En 1925, il salue la reconstruction juive en Palestine en des termes enflammés : « C’est un signe de notre invisible volonté de vivre qui, pendant deux mille ans, a survécu aux pires des persécutions. Notre jeunesse va continuer la lutte [24]. » Le sionisme lui apparaît comme une nécessité historique pour le peuple juif. La même année que la lettre adressée à Haïm Koffler, il affirme clairement à J. Dwossis traducteur des préfaces destinées à la traduction en hébreu des Leçons d’introduction à la psychanalyse (1915-1917), et de Totem et tabou : « J’ai eu beaucoup de sympathie pour le sionisme, et continue d’en avoir aujourd’hui. Depuis le début, il me semble lié à ces inquiétudes que la situation présente me semble justifier. Je préfèrerais me tromper » (dans une lettre du 15 décembre 1930) [25]. Si Freud se soucie de la situation en Palestine, convaincue qu’elle est, indéniablement, la conséquence de l’installation des juifs afin de créer leur État, s’il souhaite que l’on prenne en considération les injustices engendrées par l’immigration juive, il ne rejette pas pour autant le sionisme. Mais très vite, la persécution des juifs en Europe qui laisse présager un funeste destin le conduit à espérer la création d’un État juif. Il n’y a rien d’étonnant à ce qu’au moment de la montée du nazisme, il s’adresse à A. Zweig en ces termes : « En Palestine, vous avez au moins la sécurité personnelle et vos droits de l’homme. Et où iriez-vous [26]? » À Max Eitingon, qui vivait en Palestine et fonda en 1933 la Société psychanalytique de Palestine, Freud lui exprime son inquiétude au sujet des événements qui se déroulent alors en Palestine : « Nous suivons avec un grand sentiment de malaise les informations sur ce qui se passe en Terre Sainte [27]. »

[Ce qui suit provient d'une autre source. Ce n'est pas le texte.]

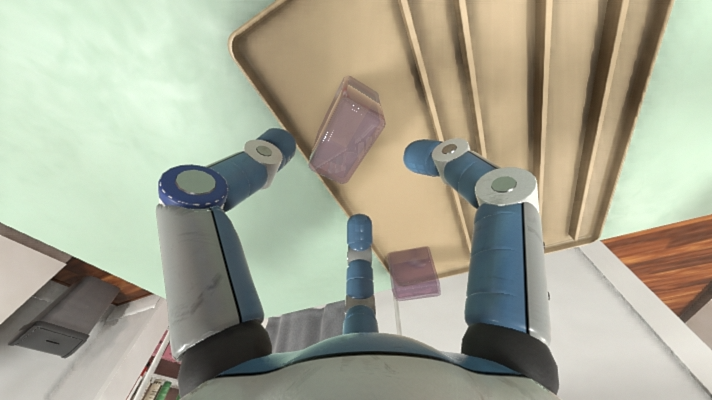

Quelque temps plus tard, le même souci de trouver pour les juifs un lieu à l’abri des persécutions le préoccupe. A. Zweig établi en Palestine, il écrit : « Il y a un autre gouvernement ici, mais le peuple est le même, applaudissement à l’antisémitisme en accord total avec les frères du Reich. On nous serre de plus en plus la gorge, même si on ne nous étrangle pas. La Palestine fait au moins partie de l’empire britannique, ce n’est pas à négliger » (lettre du du 20/12/1937) [28]. Son adhésion sioniste trouve sa véritable raison d’être dans sa croyance en la nécessité que les juifs construisent un état où ils puissent vivre sans être persécutés et être libres de revendiquer leur identité. Tel apparaît le projet freudien.
 
S’engager sans engagement actif
 
 
Bien que Freud se soit toujours refusé à s’engager politiquement, il adhéra volontiers à des organisations juives, culturelles comme le B’nai b’rith [29] ou sionistes comme la Kadimah ou Keren Hayesod. C’est probablement pour le mouvement sioniste que son engagement politique est le plus abouti [30].
Le fils de Freud, Martin, membre de l’association sioniste La Kadimah [31], témoigne que son père était « sincèrement ravi » de son adhésion à cette organisation. Il ajoute : « Je peux dire ici (… qu’) il devint membre honoraire de la Kadimah [32]. » Dans un texte rédigé en yiddish Joseph Frenkel nous apprend que Freud en devint membre en 1936. Cette adhésion fit suite à la réponse que Freud adressa à l’association qui venait de lui adresser ses vœux pour ses 80 ans : « Votre Freud qui serait heureux d’être parmi vous. » Cette réponse, poursuit Frenkel, provoqua des discussions au sein de la Kadimah qui désirait le nommer membre honoraire. Lorsque Martin Freud suggéra que son père recevrait avec joie un tel honneur, la Kadimah se réunit le 1er juillet 1936 en session spéciale et le Docteur Hugo Lipschitz proposa d’attribuer à Sigmund Freud le titre de membre honoraire. La proposition fut acceptée à l’unanimité. Une délégation se rendit alors chez Freud et lui remit l’insigne spécial de la Kadimah. Un bref discours fut prononcé auquel Freud répondit que, bien qu’il ne s’engage jamais politiquement, il suivait avec bienveillance depuis de longues années les actions des Juifs nationalistes de la Kadimah [33]. »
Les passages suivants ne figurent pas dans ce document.